Published online Sep 21, 2021. doi: 10.3748/wjg.v27.i35.5946
Peer-review started: March 5, 2021
First decision: April 5, 2021
Revised: April 7, 2021
Accepted: August 10, 2021
Article in press: August 10, 2021
Published online: September 21, 2021
Currently, the etiology and pathogenesis of Crohn’s disease (CD) are not completely known, which makes it incurable. It is urgent to reveal the pathophysiological mechanism of CD and investigate new therapeutic targets.
To explore a potential therapeutic target for CD and verify its role in the CD pathological mechanism.
In this study, we attempted to find a potential therapeutic target for CD and verify its role in the CD pathological mechanism in vitro.

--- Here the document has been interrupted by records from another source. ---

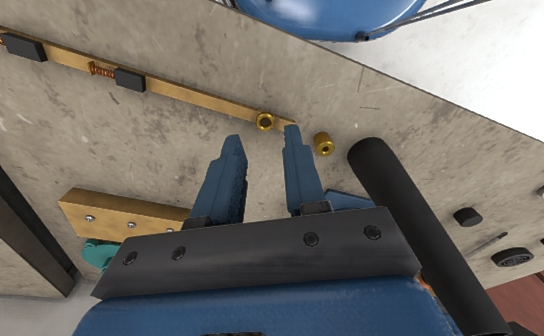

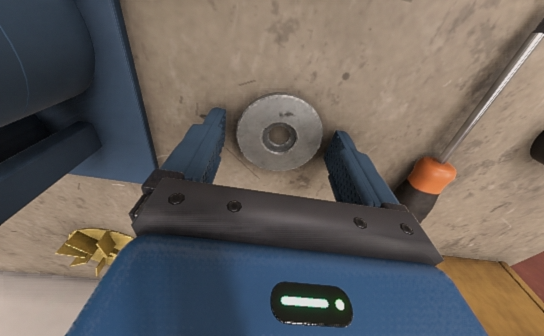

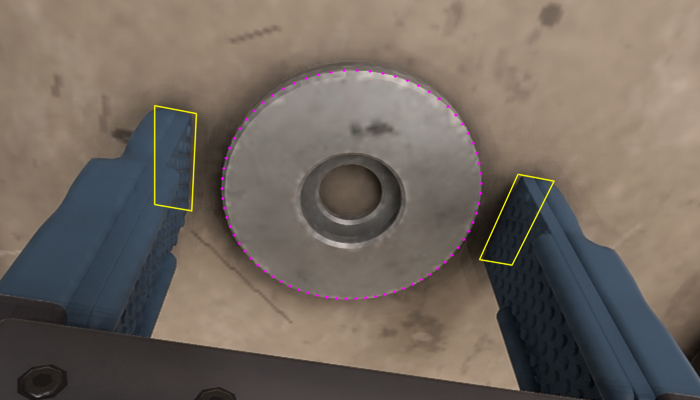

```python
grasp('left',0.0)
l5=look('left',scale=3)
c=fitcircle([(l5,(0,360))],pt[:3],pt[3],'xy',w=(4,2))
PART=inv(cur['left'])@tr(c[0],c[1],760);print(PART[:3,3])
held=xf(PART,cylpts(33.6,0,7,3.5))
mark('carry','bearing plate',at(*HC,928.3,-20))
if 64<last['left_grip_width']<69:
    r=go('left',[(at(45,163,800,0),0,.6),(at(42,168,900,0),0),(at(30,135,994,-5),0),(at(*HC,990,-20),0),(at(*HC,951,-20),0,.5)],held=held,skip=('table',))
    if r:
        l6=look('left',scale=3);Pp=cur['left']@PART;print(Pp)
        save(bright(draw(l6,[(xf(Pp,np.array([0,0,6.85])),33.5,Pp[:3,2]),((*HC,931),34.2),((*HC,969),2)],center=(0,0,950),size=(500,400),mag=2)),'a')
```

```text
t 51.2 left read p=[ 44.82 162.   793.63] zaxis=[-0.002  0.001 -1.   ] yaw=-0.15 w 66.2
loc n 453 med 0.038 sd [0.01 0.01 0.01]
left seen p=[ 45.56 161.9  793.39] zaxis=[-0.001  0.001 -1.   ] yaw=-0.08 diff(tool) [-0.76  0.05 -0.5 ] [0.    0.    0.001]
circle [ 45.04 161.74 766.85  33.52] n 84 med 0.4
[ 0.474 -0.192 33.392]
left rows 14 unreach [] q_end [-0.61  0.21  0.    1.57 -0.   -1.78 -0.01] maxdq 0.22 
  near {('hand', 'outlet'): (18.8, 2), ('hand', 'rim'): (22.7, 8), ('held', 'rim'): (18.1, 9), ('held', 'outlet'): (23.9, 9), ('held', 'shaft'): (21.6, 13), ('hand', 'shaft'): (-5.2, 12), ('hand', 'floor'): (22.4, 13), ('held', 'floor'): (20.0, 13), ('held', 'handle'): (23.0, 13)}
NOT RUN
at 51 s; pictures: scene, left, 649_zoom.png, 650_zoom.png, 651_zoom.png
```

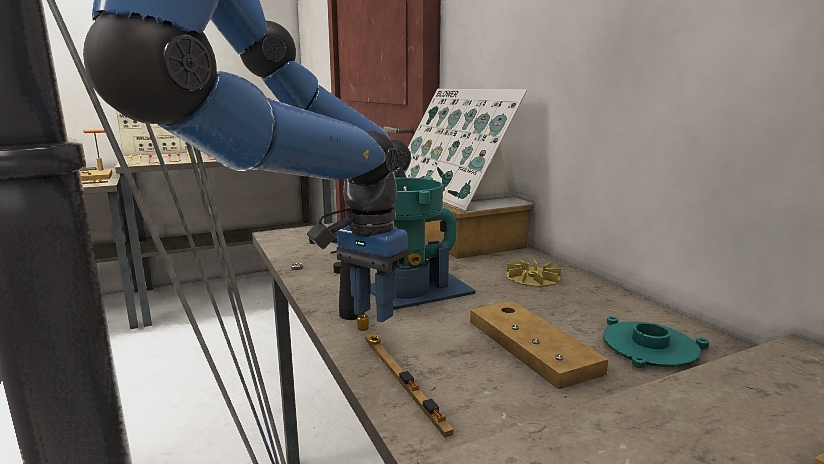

Proteomics was implemented to quantify the protein profile in the plasma of CD patients. Among the differentially expressed proteins, a hub gene that could regulate the immune response was selected for further study. The expression of the selected hub gene in the inflamed intestinal mucosa was verified by immunohistochemical staining. In vitro, the effects of the hub gene on the expression of proinflammatory cytokines and the NF-κB signalling pathway were evaluated by ELISA, qRT-PCR, and Western blot analysis.
Fibrinogen-like protein 1 (FGL1), as a hub gene of the differentially expressed proteins, was confirmed to be markedly upregulated in the plasma and intestinal mucosa of CD patients. Silencing FGL1 downregulated the levels of the proinflammatory cytokines IL-1β, IL-6, IL-17, and TNF-α. Furthermore, FGL1 knockdown repressed the mRNA expression of NF-κB and the protein levels of IKKα, IKKβ, p-IKKα/β, p-IκBα, and p-p65. Overexpression of FGL1 enhanced these results.
FGL1 may promote intestinal inflammation modulated by the canonical NF-κB signalling pathway and has the potential to be a therapeutic target for CD.
Our findings indicate a critical role of FGL1 in the onset and progression of CD, which may serve as a potential prognostic biomarker and therapeutic target for CD.